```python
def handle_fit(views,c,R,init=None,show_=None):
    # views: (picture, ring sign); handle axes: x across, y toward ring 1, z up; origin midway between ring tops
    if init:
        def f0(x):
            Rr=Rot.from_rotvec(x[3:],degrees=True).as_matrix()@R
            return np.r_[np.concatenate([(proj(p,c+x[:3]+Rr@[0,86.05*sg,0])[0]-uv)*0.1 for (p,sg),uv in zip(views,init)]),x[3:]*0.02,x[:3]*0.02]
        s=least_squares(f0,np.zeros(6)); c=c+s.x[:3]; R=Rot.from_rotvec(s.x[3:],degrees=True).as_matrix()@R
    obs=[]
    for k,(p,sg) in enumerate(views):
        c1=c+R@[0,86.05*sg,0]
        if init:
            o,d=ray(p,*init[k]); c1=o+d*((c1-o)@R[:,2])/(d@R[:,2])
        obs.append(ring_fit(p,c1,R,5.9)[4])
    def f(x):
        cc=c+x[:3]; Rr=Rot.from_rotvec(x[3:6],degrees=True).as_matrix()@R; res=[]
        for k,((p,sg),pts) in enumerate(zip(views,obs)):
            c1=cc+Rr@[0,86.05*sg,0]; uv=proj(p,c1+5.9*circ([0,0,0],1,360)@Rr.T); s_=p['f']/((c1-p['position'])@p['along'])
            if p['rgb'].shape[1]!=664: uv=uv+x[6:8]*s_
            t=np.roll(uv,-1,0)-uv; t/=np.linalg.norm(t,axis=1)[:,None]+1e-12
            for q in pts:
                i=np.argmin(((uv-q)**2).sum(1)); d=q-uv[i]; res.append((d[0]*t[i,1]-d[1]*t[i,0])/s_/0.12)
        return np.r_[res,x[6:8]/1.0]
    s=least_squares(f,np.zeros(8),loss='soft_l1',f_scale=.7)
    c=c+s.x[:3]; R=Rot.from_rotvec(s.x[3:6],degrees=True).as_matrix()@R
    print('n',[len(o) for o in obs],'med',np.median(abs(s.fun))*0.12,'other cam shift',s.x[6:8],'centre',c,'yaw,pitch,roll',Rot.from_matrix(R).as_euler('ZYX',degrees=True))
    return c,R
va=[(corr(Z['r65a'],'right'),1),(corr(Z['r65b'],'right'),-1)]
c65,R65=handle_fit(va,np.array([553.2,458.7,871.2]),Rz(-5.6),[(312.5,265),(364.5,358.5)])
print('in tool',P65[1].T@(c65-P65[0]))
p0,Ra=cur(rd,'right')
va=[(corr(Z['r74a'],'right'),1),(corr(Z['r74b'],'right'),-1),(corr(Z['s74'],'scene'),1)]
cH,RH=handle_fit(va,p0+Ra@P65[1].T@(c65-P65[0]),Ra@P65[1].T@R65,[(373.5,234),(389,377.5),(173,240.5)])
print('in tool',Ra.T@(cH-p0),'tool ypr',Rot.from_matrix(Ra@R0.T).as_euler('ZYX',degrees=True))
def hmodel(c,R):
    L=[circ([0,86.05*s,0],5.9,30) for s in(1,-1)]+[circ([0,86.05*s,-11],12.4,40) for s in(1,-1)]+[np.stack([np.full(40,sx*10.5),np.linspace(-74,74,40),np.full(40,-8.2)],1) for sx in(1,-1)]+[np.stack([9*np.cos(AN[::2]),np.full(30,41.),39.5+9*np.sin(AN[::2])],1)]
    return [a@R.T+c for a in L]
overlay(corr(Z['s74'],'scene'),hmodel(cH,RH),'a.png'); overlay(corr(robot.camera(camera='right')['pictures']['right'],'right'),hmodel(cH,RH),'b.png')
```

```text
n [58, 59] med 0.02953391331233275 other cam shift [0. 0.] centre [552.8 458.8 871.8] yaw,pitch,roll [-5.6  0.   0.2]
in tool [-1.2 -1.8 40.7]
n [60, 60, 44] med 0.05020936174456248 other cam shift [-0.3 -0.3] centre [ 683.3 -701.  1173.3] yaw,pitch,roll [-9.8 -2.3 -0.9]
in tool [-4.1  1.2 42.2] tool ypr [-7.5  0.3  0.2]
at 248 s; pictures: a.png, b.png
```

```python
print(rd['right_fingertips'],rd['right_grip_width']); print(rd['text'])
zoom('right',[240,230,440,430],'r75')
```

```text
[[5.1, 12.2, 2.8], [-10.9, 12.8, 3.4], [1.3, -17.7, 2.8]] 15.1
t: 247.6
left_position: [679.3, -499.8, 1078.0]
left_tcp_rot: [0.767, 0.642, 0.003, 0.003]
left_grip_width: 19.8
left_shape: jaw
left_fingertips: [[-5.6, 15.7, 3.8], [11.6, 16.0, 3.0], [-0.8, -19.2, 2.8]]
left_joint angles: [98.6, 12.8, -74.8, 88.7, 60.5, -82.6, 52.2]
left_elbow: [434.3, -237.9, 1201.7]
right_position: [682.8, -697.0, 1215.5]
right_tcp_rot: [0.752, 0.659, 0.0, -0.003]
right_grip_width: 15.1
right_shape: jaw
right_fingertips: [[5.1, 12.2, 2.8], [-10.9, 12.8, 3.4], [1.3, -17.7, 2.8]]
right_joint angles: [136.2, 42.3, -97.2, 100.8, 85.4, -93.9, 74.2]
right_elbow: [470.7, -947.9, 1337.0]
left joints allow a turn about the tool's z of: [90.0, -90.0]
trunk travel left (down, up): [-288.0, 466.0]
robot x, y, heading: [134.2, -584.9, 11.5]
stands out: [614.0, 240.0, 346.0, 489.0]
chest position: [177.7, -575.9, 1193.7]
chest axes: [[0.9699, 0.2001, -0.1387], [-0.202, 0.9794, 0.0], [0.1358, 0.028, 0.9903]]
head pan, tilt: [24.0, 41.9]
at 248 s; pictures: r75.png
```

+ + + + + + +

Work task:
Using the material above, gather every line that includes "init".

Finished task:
def handle_fit(views,c,R,init=None,show_=None):
    if init:
            return np.r_[np.concatenate([(proj(p,c+x[:3]+Rr@[0,86.05*sg,0])[0]-uv)*0.1 for (p,sg),uv in zip(views,init)]),x[3:]*0.02,x[:3]*0.02]
        if init:
            o,d=ray(p,*init[k]); c1=o+d*((c1-o)@R[:,2])/(d@R[:,2])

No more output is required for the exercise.